UPC pursues bankruptcy, new system
Move part of cabler's restructuring plan
However, company prexy-CEO John Riordan said it would be "business as usual" at UPC subsidiaries.
The filing is part of restructuring for the cabler, which has been teetering on the brink of bankruptcy for more than a year.
Under the plan, UPC would be relieved of 65% of its debt and receive 100 million euros ($99.8 million) from UGC, in which John Malone's Liberty Media holds a 76% stake.
UPC spent close to $10.8 billion creating a pan-European cable system that offered combined cable TV, telephony and broadband Internet service. But it was nearly crushed under a huge debt caused by heavy investment in upgrades and an acquisition spending spree that gobbled up cable properties across Europe.
By August of last year, the company had posted its worst profit report ever, chairman Mark Schneider resigned, and the hard launch of its digital rollout was delayed. When that finally lifted off, it was so soft it bordered on obscurity.
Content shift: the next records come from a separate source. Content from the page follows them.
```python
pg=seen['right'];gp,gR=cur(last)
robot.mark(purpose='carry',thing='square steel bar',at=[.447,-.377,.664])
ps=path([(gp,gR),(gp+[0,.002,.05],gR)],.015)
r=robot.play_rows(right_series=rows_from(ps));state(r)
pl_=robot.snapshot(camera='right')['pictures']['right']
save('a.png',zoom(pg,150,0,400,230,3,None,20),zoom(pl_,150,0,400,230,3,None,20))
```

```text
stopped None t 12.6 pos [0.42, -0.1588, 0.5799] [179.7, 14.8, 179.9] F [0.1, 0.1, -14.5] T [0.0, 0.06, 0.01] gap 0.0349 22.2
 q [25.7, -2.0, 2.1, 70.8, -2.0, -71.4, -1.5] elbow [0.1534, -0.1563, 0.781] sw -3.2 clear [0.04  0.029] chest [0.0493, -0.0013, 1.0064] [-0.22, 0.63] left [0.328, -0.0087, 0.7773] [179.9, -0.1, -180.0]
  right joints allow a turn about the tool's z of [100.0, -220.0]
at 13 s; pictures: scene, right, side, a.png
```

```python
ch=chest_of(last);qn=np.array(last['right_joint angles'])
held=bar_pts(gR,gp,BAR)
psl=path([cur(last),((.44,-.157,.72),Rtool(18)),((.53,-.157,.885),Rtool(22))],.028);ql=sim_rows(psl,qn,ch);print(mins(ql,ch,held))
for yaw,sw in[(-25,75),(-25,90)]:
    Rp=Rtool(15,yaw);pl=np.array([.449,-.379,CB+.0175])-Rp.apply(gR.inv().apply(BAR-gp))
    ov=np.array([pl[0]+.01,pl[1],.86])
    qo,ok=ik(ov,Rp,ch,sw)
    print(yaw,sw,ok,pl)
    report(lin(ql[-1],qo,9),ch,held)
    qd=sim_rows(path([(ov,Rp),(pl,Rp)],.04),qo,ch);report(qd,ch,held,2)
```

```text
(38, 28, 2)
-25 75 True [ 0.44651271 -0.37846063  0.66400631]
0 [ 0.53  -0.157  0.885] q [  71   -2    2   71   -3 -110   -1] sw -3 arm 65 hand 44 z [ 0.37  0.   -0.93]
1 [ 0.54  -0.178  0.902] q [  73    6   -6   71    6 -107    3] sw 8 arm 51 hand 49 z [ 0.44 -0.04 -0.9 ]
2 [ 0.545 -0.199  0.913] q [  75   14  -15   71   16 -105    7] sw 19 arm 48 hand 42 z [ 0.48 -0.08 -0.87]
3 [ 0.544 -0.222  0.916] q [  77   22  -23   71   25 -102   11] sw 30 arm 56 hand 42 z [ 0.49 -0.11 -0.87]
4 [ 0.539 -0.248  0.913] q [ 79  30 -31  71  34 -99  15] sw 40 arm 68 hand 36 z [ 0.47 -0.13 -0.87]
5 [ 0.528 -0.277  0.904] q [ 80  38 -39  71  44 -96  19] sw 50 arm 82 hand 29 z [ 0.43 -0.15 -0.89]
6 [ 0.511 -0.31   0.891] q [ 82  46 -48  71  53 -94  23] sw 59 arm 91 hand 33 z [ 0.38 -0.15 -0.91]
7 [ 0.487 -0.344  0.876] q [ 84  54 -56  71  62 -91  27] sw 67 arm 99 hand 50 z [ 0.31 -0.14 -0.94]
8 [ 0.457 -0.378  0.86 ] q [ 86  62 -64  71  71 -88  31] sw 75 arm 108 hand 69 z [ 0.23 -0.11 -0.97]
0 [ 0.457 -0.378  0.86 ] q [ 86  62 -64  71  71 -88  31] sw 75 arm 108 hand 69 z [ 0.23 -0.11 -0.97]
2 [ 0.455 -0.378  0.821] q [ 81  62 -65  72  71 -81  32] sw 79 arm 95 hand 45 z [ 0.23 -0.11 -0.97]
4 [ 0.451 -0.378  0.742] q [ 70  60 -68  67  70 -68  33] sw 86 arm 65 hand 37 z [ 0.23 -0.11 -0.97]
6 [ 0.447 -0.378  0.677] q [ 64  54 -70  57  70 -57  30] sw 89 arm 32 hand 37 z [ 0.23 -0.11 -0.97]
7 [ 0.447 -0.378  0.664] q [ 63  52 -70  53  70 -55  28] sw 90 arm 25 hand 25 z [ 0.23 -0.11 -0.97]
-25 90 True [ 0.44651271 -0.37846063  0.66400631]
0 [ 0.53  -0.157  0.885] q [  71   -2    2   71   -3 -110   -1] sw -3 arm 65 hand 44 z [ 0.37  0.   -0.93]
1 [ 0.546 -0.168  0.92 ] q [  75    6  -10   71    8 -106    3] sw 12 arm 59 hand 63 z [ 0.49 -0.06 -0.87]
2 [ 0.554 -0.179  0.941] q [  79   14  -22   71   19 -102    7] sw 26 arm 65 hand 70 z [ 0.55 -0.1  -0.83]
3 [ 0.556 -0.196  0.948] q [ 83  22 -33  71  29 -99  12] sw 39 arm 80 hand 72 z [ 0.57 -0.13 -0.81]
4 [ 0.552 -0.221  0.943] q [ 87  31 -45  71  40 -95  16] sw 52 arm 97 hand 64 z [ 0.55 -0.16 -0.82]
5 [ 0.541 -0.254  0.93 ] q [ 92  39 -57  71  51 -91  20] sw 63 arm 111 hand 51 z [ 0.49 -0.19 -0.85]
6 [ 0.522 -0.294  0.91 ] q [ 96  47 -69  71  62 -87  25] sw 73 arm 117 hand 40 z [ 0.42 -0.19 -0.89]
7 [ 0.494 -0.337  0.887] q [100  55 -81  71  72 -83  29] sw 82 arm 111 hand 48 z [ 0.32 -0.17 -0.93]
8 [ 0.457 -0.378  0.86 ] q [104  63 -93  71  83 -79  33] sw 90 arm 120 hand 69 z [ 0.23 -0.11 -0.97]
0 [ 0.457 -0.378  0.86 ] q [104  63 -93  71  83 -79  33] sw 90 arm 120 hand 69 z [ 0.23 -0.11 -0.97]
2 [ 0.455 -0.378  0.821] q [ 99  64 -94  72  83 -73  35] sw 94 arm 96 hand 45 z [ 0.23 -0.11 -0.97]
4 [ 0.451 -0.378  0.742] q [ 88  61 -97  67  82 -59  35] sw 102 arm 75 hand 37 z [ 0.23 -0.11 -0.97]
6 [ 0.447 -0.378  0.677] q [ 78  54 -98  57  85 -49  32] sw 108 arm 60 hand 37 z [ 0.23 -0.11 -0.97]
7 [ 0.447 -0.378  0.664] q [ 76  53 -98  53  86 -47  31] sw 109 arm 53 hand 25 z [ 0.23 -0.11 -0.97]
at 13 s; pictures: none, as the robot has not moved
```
Under the restructure, a U.S. company called New UPC will become UPC's holding company. Riordan said service to customers will continue, and a voluntary moratorium in Holland and Chapter 11 proceedings in the U.S. will apply only to UPC NV (the current holding company) "and will have no material impact on the day-to-day business of UPC's subsidiaries."
In the restructure deal between UGC and a committee of bondholders, $7.5 billion in bonds and convertible preference shares will be traded for new equity.